The answer may surprise you.

I actually see the massive fine to Facebook as a very positive development for very large companies and a very negative development for smaller companies. The ruling basically implies that if you do something that somebody else could find wrong, the hammer’s going to come on you.

Now, the real question is: Who could withstand the hammer? You know the answer to that one. The Googles. The Facebooks. The Amazons. The Microsofts. The IBMs. All gigantic corporations who can take a $5 billion hit without it causing the end of the company.

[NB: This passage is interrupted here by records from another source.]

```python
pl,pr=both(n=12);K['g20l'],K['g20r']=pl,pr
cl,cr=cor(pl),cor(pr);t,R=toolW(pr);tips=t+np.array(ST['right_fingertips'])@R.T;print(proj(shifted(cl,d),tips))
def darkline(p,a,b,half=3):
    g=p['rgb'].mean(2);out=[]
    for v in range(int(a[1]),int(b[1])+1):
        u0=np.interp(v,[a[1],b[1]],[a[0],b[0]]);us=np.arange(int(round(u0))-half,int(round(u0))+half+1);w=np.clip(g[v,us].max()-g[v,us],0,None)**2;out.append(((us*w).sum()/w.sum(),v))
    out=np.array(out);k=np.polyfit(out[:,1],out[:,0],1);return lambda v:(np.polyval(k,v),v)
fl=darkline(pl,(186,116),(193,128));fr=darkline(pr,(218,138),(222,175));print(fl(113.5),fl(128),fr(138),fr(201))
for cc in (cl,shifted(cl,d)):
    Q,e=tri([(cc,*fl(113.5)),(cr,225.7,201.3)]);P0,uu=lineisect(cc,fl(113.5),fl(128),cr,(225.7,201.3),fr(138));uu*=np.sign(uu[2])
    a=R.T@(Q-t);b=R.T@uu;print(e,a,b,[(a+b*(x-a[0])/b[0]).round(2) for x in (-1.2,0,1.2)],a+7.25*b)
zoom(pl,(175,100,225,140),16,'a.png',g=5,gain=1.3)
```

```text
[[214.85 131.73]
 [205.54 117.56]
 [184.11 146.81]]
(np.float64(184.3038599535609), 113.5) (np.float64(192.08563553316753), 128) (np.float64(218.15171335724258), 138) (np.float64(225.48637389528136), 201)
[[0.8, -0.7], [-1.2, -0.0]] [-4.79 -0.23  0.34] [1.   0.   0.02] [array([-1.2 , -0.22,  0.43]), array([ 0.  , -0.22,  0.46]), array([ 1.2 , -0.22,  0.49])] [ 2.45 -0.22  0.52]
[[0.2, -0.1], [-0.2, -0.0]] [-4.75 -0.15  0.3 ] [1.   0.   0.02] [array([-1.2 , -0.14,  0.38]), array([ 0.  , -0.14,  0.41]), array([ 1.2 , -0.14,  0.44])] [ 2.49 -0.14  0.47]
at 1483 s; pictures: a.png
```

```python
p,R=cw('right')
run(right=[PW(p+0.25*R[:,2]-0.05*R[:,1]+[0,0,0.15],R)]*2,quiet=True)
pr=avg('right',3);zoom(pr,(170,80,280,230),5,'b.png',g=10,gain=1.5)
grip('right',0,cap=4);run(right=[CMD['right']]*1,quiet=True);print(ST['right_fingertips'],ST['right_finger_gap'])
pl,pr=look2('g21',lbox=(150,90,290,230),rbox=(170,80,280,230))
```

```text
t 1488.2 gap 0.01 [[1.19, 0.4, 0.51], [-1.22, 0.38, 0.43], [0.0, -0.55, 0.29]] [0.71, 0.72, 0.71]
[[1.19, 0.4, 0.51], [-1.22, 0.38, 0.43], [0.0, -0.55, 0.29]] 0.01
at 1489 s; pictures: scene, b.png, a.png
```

However, if you’re running a much smaller firm (like so many of us), you can’t afford to build a gigantic system in the name of preserving compliance, privacy, etc. that will keep track of everything consistently and just right. While there is a perception that somehow extreme regulation is going to primarily hurt the large Internet companies, a recent study of the impact of the European privacy regulation reveals that the regulation may be hurting smaller companies even more.

Here’s a good example of what I’m talking about. Yes, companies big and small have to comply with regulations. But let’s look at the difference. When you visit a website of a small company for the first time, you may likely see a message that reads, “I understand this website puts cookies into my computer.” If you’re not sure what the website is and you use it very seldomly, you may be prone to say “no.”

However, if you’re using Google, do you even think about the implications of using it? Of course not. It’s an automatic “yes” to everything Google gives you, unless you take the time to adjust your settings.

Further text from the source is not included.